In these extraordinary times, you need to stop following the pre-pandemic socialized norms and expectation that “the one” will seamlessly appear without you putting any skin in the game.
This time, you’re invited to stand 100% true while doing your Readiness due diligence….
"She was utterly unselfish. She excelled in the difficult arts of family life. She sacrificed daily.… Above all, she was pure. She bothered me and wasted my time and so tormented me that at last I killed her." ~ Virginia Wolfe
This time, you’re asked to “kill” your old stories and ways, as Virginia encouraged…
…do the “real work” in order to experience:
- Genuine connection
- Peace
- Intimacy
- Acceptance
- Vulnerability
- Love
Build your Trust Skill Set.
Yep. You heard me right: skill set.
We are not all privileged to be born with an innate sense of Trust.

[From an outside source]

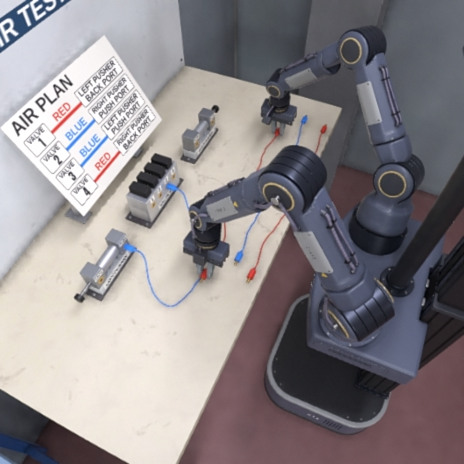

It is something you learn. And believe me, I sought help to do so.
You’ll know with certainty you’ve found it by the way it lights you up.
It’s the first stage of relationship work: Readiness.
Nothing will change until you do.
This past week-end I had a photo shoot scheduled. On my way, I connected with my dear friend Liz (a kick ass Boston photographer who took my pics in Paris 6 years ago.)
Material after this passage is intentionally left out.